In this regard, the High Court emphasizes that the fact that the tax authorities disagree with—or raise justified doubts about—the comparison analysis in relation to MOGAS’ delivery of time writing assistance does not, in itself, entail that the documentation is significantly inadequate. Furthermore, the Court did not find that the Ministry of Taxation had substantiated the significance of a potentially lacking or inadequate function analysis in the documentation for the determination of whether or not the arm’s length principle was met.
Assessment of the arm’s length terms – performance guarantees and time-writing
The High Court finds that the performance guarantees, which are controlled transactions, are not at arm’s length, and further finds that the Ministry of Taxation has substantiated that MOGAS’ supply of time-writing to its subsidiaries at cost-price is, in fact, outside the scope of what could have been achieved had the agreement been made between independent parties.
The Court’s conclusion
Overall, the High Court finds that although there is a basis for conducting a discretionary assessment of MOGAS’ taxable income for the years 2006-2008, the Ministry of Taxation’s assessment is based on a faulty basis and is obviously unreasonable. Consequently, the High Court referred the case back to the tax authorities for a renewed assessment. The same goes for the assessment of APMM’s consolidated income for the years 2006-2008.
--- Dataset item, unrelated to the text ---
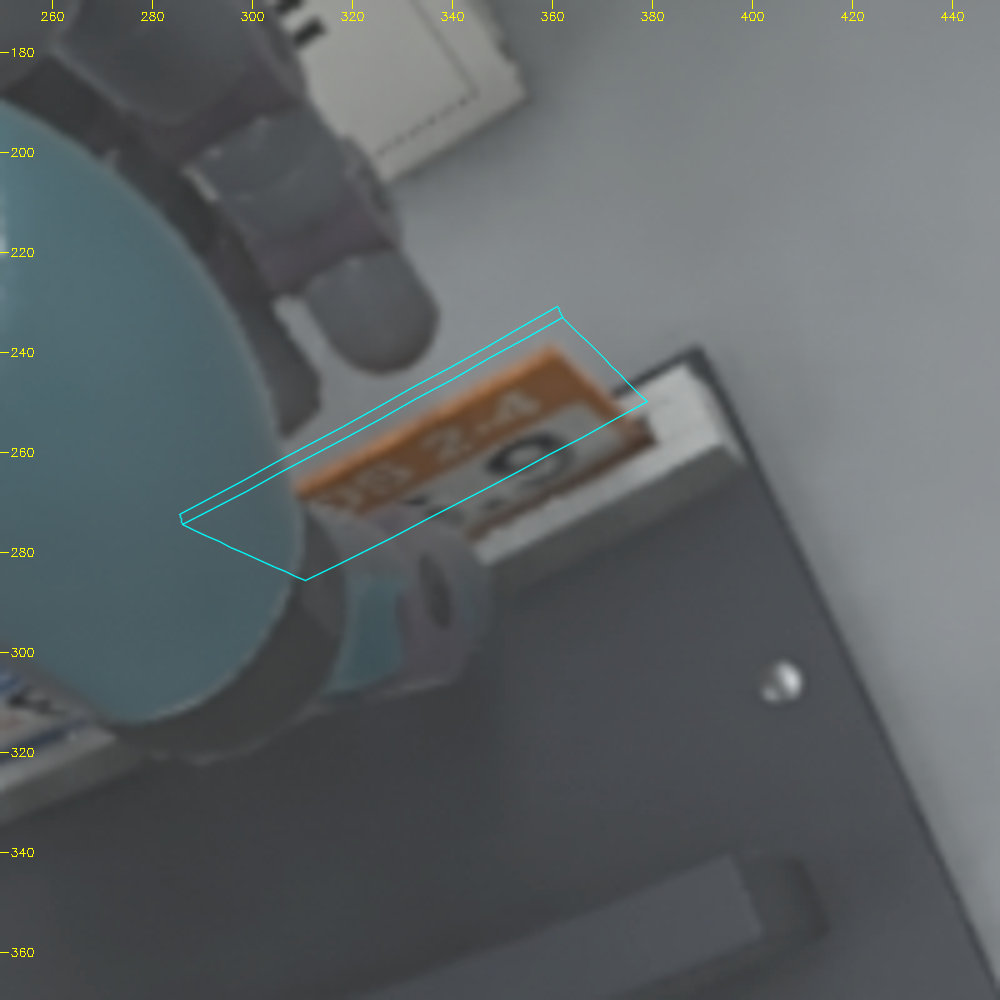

Key takeaways from the High Court ruling
By rejecting the discretionary increase of the taxable income, the High Court adds to a line of cases following the same trend since the Microsoft Supreme Court ruling in 2019.
Essentially, the tax authorities have taken the view that MOGAS’ business model entails that the company will never be able to yield a profit from its activity because of the setup. This notion—that a group entity that is persistently loss-making is an indication of the presence of further controlled transactions—has been tried several times over to the tax administration’s detriment.
The High Court states here, once again, that the fact that MOGAS’ results for the period 1986-2010 have essentially been negative does not, in itself, provide an excuse for the tax administration to conduct a discretionary assessment.
When asked about the Eastern High Court ruling, Vice President and Head of Group Tax at A.P. Møller – Mærsk, Mette Mellemgaard Jakobsen, said:
“ We are pleased that the Eastern High Court has decided to follow the practice established by the Supreme Court, and ruled that our Transfer Pricing documentation was sufficient for SKAT to conclude on the arm’s length principle for the controlled transactions in the years in question.”